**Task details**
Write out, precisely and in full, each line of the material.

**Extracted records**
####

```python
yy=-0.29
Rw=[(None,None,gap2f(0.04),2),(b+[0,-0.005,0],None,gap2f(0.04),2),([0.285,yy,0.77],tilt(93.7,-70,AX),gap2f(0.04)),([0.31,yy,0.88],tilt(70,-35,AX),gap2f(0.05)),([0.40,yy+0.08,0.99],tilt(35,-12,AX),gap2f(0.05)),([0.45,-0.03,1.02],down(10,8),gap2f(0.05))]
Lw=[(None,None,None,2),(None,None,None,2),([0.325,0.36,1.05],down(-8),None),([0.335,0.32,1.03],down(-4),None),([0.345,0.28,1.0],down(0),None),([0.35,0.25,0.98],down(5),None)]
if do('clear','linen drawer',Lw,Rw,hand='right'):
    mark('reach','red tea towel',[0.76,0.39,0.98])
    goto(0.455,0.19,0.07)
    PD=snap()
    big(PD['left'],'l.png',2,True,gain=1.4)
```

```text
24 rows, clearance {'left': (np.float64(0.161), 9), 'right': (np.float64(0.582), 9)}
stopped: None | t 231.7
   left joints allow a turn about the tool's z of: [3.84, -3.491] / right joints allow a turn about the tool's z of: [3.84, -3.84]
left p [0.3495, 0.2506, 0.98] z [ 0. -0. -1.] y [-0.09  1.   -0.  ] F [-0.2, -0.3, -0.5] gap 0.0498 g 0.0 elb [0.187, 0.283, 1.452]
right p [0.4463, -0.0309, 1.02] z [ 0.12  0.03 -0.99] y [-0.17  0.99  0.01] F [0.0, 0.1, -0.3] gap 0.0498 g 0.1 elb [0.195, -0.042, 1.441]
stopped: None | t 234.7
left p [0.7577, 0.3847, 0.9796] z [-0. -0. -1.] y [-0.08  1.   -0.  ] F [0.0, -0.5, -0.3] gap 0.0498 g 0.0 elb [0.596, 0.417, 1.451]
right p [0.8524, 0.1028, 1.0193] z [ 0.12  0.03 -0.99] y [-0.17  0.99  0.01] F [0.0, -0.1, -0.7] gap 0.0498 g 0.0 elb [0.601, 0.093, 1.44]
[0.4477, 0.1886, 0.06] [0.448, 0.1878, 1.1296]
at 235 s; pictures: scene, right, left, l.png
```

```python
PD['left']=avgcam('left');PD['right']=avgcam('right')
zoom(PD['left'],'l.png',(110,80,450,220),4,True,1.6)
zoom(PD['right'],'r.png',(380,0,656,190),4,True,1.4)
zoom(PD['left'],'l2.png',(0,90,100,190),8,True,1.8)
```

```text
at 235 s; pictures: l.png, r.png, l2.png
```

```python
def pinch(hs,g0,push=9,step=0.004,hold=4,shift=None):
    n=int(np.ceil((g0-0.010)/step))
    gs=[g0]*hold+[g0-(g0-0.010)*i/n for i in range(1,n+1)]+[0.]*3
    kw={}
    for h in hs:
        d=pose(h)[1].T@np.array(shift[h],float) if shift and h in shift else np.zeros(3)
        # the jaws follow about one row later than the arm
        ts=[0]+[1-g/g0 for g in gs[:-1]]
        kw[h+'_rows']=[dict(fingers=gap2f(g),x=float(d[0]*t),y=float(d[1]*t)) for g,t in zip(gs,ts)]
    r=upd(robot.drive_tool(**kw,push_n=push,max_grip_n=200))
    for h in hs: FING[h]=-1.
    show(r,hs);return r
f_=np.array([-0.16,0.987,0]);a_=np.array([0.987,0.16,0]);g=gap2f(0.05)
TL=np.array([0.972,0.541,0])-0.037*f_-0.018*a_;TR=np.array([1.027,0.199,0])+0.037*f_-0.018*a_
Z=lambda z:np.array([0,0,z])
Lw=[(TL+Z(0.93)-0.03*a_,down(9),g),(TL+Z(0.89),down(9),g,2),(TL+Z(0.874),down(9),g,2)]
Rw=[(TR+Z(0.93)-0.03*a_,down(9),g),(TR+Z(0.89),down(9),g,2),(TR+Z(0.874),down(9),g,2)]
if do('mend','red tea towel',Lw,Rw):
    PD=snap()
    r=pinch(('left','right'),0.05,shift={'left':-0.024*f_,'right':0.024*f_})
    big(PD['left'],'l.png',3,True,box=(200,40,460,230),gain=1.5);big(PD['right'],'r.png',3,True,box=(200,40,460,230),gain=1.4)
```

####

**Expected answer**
```python
yy=-0.29
Rw=[(None,None,gap2f(0.04),2),(b+[0,-0.005,0],None,gap2f(0.04),2),([0.285,yy,0.77],tilt(93.7,-70,AX),gap2f(0.04)),([0.31,yy,0.88],tilt(70,-35,AX),gap2f(0.05)),([0.40,yy+0.08,0.99],tilt(35,-12,AX),gap2f(0.05)),([0.45,-0.03,1.02],down(10,8),gap2f(0.05))]
Lw=[(None,None,None,2),(None,None,None,2),([0.325,0.36,1.05],down(-8),None),([0.335,0.32,1.03],down(-4),None),([0.345,0.28,1.0],down(0),None),([0.35,0.25,0.98],down(5),None)]
if do('clear','linen drawer',Lw,Rw,hand='right'):
    mark('reach','red tea towel',[0.76,0.39,0.98])
    goto(0.455,0.19,0.07)
    PD=snap()
    big(PD['left'],'l.png',2,True,gain=1.4)
```

```text
24 rows, clearance {'left': (np.float64(0.161), 9), 'right': (np.float64(0.582), 9)}
stopped: None | t 231.7
   left joints allow a turn about the tool's z of: [3.84, -3.491] / right joints allow a turn about the tool's z of: [3.84, -3.84]
left p [0.3495, 0.2506, 0.98] z [ 0. -0. -1.] y [-0.09  1.   -0.  ] F [-0.2, -0.3, -0.5] gap 0.0498 g 0.0 elb [0.187, 0.283, 1.452]
right p [0.4463, -0.0309, 1.02] z [ 0.12  0.03 -0.99] y [-0.17  0.99  0.01] F [0.0, 0.1, -0.3] gap 0.0498 g 0.1 elb [0.195, -0.042, 1.441]
stopped: None | t 234.7
left p [0.7577, 0.3847, 0.9796] z [-0. -0. -1.] y [-0.08  1.   -0.  ] F [0.0, -0.5, -0.3] gap 0.0498 g 0.0 elb [0.596, 0.417, 1.451]
right p [0.8524, 0.1028, 1.0193] z [ 0.12  0.03 -0.99] y [-0.17  0.99  0.01] F [0.0, -0.1, -0.7] gap 0.0498 g 0.0 elb [0.601, 0.093, 1.44]
[0.4477, 0.1886, 0.06] [0.448, 0.1878, 1.1296]
at 235 s; pictures: scene, right, left, l.png
```

```python
PD['left']=avgcam('left');PD['right']=avgcam('right')
zoom(PD['left'],'l.png',(110,80,450,220),4,True,1.6)
zoom(PD['right'],'r.png',(380,0,656,190),4,True,1.4)
zoom(PD['left'],'l2.png',(0,90,100,190),8,True,1.8)
```

```text
at 235 s; pictures: l.png, r.png, l2.png
```

```python
def pinch(hs,g0,push=9,step=0.004,hold=4,shift=None):
    n=int(np.ceil((g0-0.010)/step))
    gs=[g0]*hold+[g0-(g0-0.010)*i/n for i in range(1,n+1)]+[0.]*3
    kw={}
    for h in hs:
        d=pose(h)[1].T@np.array(shift[h],float) if shift and h in shift else np.zeros(3)
        # the jaws follow about one row later than the arm
        ts=[0]+[1-g/g0 for g in gs[:-1]]
        kw[h+'_rows']=[dict(fingers=gap2f(g),x=float(d[0]*t),y=float(d[1]*t)) for g,t in zip(gs,ts)]
    r=upd(robot.drive_tool(**kw,push_n=push,max_grip_n=200))
    for h in hs: FING[h]=-1.
    show(r,hs);return r
f_=np.array([-0.16,0.987,0]);a_=np.array([0.987,0.16,0]);g=gap2f(0.05)
TL=np.array([0.972,0.541,0])-0.037*f_-0.018*a_;TR=np.array([1.027,0.199,0])+0.037*f_-0.018*a_
Z=lambda z:np.array([0,0,z])
Lw=[(TL+Z(0.93)-0.03*a_,down(9),g),(TL+Z(0.89),down(9),g,2),(TL+Z(0.874),down(9),g,2)]
Rw=[(TR+Z(0.93)-0.03*a_,down(9),g),(TR+Z(0.89),down(9),g,2),(TR+Z(0.874),down(9),g,2)]
if do('mend','red tea towel',Lw,Rw):
    PD=snap()
    r=pinch(('left','right'),0.05,shift={'left':-0.024*f_,'right':0.024*f_})
    big(PD['left'],'l.png',3,True,box=(200,40,460,230),gain=1.5);big(PD['right'],'r.png',3,True,box=(200,40,460,230),gain=1.4)
```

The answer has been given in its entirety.